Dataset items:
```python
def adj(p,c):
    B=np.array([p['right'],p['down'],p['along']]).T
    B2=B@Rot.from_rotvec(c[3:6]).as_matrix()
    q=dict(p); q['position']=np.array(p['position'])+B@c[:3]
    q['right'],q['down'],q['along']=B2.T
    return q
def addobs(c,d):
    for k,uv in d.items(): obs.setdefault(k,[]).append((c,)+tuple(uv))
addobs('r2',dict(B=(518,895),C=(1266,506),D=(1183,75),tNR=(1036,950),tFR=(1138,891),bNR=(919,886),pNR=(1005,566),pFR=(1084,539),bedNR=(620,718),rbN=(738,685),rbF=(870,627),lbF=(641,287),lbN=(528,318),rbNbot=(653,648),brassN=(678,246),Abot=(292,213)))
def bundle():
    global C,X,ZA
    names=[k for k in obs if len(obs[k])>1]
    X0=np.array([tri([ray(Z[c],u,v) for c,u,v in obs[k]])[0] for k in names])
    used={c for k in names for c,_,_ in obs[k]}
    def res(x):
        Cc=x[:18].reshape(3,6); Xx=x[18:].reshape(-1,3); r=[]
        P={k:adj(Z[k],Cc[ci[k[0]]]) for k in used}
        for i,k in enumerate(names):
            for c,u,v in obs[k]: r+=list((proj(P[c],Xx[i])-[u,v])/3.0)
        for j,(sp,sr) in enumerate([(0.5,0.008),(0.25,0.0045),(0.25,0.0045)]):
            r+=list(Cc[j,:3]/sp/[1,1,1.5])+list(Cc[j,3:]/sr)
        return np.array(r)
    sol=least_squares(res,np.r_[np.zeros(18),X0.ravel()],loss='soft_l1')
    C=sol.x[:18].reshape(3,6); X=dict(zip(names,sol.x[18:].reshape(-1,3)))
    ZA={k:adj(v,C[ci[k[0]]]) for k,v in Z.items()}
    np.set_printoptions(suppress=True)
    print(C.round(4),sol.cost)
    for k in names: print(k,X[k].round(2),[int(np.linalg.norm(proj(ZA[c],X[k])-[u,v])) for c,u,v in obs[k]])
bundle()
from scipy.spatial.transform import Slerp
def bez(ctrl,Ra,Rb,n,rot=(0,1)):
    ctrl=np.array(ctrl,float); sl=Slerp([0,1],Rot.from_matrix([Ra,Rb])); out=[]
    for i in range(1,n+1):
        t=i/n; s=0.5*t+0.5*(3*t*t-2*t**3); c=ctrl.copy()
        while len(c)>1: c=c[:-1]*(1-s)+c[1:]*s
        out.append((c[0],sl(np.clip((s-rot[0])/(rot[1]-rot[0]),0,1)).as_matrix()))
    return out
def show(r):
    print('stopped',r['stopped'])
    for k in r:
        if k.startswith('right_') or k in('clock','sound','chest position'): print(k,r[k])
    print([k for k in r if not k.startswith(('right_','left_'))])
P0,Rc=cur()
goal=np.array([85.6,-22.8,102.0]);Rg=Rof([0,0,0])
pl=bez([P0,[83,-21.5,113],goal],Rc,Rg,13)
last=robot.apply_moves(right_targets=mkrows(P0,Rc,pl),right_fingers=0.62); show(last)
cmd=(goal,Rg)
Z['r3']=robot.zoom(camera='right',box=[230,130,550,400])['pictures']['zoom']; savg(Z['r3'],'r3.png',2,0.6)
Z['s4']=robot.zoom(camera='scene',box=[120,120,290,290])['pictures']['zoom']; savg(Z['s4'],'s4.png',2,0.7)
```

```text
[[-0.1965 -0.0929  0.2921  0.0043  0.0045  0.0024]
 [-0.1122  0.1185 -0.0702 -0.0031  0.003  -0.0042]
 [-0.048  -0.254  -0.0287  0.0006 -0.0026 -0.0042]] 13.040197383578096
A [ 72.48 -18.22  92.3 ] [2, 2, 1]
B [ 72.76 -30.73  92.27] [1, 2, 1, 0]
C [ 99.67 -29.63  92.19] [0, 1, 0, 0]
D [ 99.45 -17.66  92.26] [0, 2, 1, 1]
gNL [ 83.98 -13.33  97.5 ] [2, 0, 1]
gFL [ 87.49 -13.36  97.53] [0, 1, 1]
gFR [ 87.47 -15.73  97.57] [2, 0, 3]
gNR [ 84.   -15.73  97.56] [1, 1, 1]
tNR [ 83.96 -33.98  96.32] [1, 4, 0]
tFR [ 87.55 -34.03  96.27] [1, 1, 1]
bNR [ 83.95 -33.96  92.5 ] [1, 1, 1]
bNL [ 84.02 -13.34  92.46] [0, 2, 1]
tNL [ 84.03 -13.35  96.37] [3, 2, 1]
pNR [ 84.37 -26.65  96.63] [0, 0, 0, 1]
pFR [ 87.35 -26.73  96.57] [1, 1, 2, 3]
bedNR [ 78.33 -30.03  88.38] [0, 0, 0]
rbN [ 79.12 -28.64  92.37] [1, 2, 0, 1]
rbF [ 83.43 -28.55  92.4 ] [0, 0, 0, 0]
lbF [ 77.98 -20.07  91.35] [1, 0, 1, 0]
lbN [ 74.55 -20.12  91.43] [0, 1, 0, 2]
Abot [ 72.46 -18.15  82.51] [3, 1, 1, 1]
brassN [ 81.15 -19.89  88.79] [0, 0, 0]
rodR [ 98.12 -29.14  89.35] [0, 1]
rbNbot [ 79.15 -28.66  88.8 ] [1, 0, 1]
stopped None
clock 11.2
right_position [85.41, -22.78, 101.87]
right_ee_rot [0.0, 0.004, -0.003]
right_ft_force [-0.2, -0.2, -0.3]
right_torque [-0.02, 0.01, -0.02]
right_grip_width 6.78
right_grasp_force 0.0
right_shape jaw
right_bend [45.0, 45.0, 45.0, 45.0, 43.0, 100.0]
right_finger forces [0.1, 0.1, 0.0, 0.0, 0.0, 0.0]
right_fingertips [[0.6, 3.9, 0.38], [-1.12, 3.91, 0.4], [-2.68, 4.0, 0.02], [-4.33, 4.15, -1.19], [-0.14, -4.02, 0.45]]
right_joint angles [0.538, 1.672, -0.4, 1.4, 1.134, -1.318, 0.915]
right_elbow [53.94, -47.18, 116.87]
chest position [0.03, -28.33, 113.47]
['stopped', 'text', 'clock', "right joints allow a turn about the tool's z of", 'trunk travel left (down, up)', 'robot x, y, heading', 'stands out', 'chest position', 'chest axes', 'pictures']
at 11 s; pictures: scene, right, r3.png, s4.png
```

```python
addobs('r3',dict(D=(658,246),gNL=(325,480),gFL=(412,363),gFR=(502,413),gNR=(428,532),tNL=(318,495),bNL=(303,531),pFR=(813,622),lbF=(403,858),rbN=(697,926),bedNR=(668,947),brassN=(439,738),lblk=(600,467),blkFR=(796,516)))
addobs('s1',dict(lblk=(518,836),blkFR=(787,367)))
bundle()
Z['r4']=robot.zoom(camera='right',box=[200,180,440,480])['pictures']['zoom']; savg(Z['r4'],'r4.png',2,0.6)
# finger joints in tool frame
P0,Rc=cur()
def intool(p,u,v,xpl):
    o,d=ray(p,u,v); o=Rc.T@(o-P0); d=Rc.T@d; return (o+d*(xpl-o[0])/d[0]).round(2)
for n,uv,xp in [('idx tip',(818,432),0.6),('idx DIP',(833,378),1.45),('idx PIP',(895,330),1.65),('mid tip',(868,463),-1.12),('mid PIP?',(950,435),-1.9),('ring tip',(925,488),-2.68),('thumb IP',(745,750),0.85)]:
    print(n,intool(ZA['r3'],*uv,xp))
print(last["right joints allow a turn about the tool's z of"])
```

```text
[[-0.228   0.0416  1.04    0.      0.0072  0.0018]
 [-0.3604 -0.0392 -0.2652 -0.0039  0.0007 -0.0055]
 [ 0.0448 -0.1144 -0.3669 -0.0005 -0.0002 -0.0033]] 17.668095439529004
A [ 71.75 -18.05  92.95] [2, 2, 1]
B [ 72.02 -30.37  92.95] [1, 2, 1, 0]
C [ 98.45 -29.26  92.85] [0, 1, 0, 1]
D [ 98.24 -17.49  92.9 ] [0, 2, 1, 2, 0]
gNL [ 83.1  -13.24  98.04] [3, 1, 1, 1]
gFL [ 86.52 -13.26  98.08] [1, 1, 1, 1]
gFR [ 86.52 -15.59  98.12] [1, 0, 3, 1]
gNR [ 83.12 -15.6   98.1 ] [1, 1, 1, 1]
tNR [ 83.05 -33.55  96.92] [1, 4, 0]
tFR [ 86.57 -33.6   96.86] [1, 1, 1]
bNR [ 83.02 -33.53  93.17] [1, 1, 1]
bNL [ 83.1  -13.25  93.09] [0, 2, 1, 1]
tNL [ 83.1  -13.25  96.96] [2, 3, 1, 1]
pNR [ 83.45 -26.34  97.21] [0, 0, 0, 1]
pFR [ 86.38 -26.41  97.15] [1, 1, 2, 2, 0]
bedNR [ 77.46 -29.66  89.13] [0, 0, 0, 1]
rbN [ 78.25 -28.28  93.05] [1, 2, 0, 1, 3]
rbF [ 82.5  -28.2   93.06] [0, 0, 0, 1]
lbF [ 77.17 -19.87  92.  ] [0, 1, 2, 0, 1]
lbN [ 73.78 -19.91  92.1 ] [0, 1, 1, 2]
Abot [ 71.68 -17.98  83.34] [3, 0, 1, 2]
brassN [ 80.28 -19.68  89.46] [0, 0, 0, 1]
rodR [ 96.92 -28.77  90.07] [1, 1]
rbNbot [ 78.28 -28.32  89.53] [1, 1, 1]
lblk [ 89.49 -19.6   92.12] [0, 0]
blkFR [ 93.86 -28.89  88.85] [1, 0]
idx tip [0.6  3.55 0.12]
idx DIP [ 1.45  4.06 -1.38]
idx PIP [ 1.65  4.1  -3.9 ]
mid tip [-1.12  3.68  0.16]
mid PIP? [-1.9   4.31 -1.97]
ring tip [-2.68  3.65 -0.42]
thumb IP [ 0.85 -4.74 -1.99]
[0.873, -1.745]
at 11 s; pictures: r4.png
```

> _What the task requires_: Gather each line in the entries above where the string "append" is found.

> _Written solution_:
    for k,uv in d.items(): obs.setdefault(k,[]).append((c,)+tuple(uv))
        out.append((c[0],sl(np.clip((s-rot[0])/(rot[1]-rot[0]),0,1)).as_matrix()))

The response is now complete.